Baca Juga  Saham DCII Yang Meroket 11.000%, Kok Bisa?

Jumlah saham akan bertambah, tetapi jumlah modal yang diumumkan tidak akan berubah karena pembagian saham. Suatu perusahaan dapat tetap bergerak walaupun sahamnya diperdagangkan dalam jumlah yang banyak.

Perusahaan Yang Pernah Stock Split

Arti Stock Split Di Dunia Saham
sumber: bigalpha.id

Pemecahan saham bertujuan untuk menarik lebih banyak investor, terutama investor individu. Biasanya emiten stock split memiliki fundamental yang baik, namun harga saham sudah mencapai titik tertingginya.

Perusahaan yang pernah stock split antara lain PT Bank Mandiri (Persero) Tbk (BMRI), PT Bank Rakyat Indonesia (Persero) Tbk (BBRI), PT HM Sampoerna Tbk (HMSP), PT Indofood Sukses Makmur Tbk (INDF) dan PT Unilever dll. Indonesia Tbk. (UNVR).

Beberapa perusahaan juga melakukan stock split selama tahun 2021, di antaranya PT Buyung Poetra Sembada Tbk (HOKI) dan PT Garudafood Putra Putri Jaya Tbk (BAIK).

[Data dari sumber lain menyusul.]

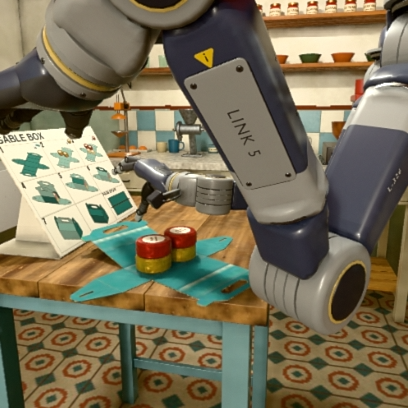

Misalnya, dalam stock split harga saham UNVR adalah Rp 42.000 di pasar normal. Setelah itu, UNVR melakukan pemecahan saham 1: 5. Setelah aksi korporasi, harga UNVR adalah Rp 8.400. Saham dibagi dengan membagi harga sebelum dibagi dengan rasio ini.

Baca Juga  5 Hal Yang Mempengaruhi Harga Saham Di Pasaran

Jika perusahaan melakukan pemecahan saham, nilai nominal saham akan berkurang dan jumlah saham yang dikeluarkan akan bertambah. Misalnya, jumlah saham di UNVR meningkat dari sebelumnya 7,63 miliar saham menjadi 38,15 miliar saham setelah pemecahan saham.

Dapat disimpulkan bahwa pemecahan saham dapat menguntungkan baik emiten maupun investor. Keuntungan bagi investor adalah harga saham lebih terjangkau dan kepemilikan saham meningkat.

Di sisi lain, keuntungan bagi emiten adalah membuat saham lebih mobile atau lebih aktif dengan meningkatkan frekuensi transaksi yang dilakukan pelaku pasar. Beberapa pelaku pasar lebih menyukai saham yang likuid karena mudah dibeli dan dijual.

Berdasarkan berita terbaru, PT Bank Central Asia (Persero) Tbk (BBCA) juga akan melakukan pemecahan saham 1:5 sehingga nilai nominal saham akan berubah dari Rp 62,5 per saham menjadi Rp 12,5 per saham.

Pada saat posting ini, harga saham BBCA adalah sekitar Rp 29.850 per saham. Setelah mendapat persetujuan pemegang saham, BCA akan mengkoordinasikan pemecahan saham tersebut dengan Bursa Efek Indonesia.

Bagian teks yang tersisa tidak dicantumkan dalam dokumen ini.